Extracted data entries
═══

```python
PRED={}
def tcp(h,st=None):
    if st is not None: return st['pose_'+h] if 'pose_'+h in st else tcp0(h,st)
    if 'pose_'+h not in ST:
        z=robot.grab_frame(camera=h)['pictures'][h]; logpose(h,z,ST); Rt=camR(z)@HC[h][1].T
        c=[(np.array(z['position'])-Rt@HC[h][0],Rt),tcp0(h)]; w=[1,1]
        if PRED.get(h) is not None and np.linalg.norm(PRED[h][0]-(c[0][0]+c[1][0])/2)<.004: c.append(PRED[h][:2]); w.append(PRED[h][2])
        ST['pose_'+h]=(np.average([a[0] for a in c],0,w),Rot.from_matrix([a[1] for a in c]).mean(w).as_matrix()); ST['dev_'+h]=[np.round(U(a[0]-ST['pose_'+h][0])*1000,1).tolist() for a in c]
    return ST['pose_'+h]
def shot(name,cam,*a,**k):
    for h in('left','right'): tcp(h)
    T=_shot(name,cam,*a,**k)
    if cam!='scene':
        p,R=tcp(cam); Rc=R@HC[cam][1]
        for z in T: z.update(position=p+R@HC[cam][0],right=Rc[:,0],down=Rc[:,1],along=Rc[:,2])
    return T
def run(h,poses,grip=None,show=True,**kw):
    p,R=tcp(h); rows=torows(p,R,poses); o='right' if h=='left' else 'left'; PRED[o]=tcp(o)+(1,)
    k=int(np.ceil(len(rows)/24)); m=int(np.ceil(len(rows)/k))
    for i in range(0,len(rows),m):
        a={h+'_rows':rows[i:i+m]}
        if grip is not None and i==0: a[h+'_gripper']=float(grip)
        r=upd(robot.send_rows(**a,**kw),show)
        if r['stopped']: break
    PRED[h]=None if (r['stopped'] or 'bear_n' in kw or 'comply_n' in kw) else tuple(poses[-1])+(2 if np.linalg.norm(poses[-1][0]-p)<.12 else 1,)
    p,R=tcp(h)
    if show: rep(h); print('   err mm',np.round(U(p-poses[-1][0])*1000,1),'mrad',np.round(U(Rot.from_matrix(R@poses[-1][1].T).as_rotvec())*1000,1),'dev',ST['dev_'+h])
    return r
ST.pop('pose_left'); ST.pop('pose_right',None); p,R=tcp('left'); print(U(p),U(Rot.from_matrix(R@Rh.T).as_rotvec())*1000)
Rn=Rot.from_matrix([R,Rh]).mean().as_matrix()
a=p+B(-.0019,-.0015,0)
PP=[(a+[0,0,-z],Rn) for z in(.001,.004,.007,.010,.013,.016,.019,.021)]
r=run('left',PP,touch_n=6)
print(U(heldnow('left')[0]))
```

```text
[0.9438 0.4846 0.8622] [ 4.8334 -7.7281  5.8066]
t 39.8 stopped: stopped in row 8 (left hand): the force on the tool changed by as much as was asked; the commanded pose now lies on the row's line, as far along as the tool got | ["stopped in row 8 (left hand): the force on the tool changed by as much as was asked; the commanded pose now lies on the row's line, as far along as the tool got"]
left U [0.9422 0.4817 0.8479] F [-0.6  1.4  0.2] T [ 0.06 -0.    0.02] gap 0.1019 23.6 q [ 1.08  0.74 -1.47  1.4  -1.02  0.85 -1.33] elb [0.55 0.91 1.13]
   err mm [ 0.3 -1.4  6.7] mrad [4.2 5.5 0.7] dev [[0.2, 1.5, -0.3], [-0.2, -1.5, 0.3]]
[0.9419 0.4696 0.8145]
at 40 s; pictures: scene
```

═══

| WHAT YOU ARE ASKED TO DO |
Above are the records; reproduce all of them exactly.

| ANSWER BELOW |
```python
PRED={}
def tcp(h,st=None):
    if st is not None: return st['pose_'+h] if 'pose_'+h in st else tcp0(h,st)
    if 'pose_'+h not in ST:
        z=robot.grab_frame(camera=h)['pictures'][h]; logpose(h,z,ST); Rt=camR(z)@HC[h][1].T
        c=[(np.array(z['position'])-Rt@HC[h][0],Rt),tcp0(h)]; w=[1,1]
        if PRED.get(h) is not None and np.linalg.norm(PRED[h][0]-(c[0][0]+c[1][0])/2)<.004: c.append(PRED[h][:2]); w.append(PRED[h][2])
        ST['pose_'+h]=(np.average([a[0] for a in c],0,w),Rot.from_matrix([a[1] for a in c]).mean(w).as_matrix()); ST['dev_'+h]=[np.round(U(a[0]-ST['pose_'+h][0])*1000,1).tolist() for a in c]
    return ST['pose_'+h]
def shot(name,cam,*a,**k):
    for h in('left','right'): tcp(h)
    T=_shot(name,cam,*a,**k)
    if cam!='scene':
        p,R=tcp(cam); Rc=R@HC[cam][1]
        for z in T: z.update(position=p+R@HC[cam][0],right=Rc[:,0],down=Rc[:,1],along=Rc[:,2])
    return T
def run(h,poses,grip=None,show=True,**kw):
    p,R=tcp(h); rows=torows(p,R,poses); o='right' if h=='left' else 'left'; PRED[o]=tcp(o)+(1,)
    k=int(np.ceil(len(rows)/24)); m=int(np.ceil(len(rows)/k))
    for i in range(0,len(rows),m):
        a={h+'_rows':rows[i:i+m]}
        if grip is not None and i==0: a[h+'_gripper']=float(grip)
        r=upd(robot.send_rows(**a,**kw),show)
        if r['stopped']: break
    PRED[h]=None if (r['stopped'] or 'bear_n' in kw or 'comply_n' in kw) else tuple(poses[-1])+(2 if np.linalg.norm(poses[-1][0]-p)<.12 else 1,)
    p,R=tcp(h)
    if show: rep(h); print('   err mm',np.round(U(p-poses[-1][0])*1000,1),'mrad',np.round(U(Rot.from_matrix(R@poses[-1][1].T).as_rotvec())*1000,1),'dev',ST['dev_'+h])
    return r
ST.pop('pose_left'); ST.pop('pose_right',None); p,R=tcp('left'); print(U(p),U(Rot.from_matrix(R@Rh.T).as_rotvec())*1000)
Rn=Rot.from_matrix([R,Rh]).mean().as_matrix()
a=p+B(-.0019,-.0015,0)
PP=[(a+[0,0,-z],Rn) for z in(.001,.004,.007,.010,.013,.016,.019,.021)]
r=run('left',PP,touch_n=6)
print(U(heldnow('left')[0]))
```

```text
[0.9438 0.4846 0.8622] [ 4.8334 -7.7281  5.8066]
t 39.8 stopped: stopped in row 8 (left hand): the force on the tool changed by as much as was asked; the commanded pose now lies on the row's line, as far along as the tool got | ["stopped in row 8 (left hand): the force on the tool changed by as much as was asked; the commanded pose now lies on the row's line, as far along as the tool got"]
left U [0.9422 0.4817 0.8479] F [-0.6  1.4  0.2] T [ 0.06 -0.    0.02] gap 0.1019 23.6 q [ 1.08  0.74 -1.47  1.4  -1.02  0.85 -1.33] elb [0.55 0.91 1.13]
   err mm [ 0.3 -1.4  6.7] mrad [4.2 5.5 0.7] dev [[0.2, 1.5, -0.3], [-0.2, -1.5, 0.3]]
[0.9419 0.4696 0.8145]
at 40 s; pictures: scene
```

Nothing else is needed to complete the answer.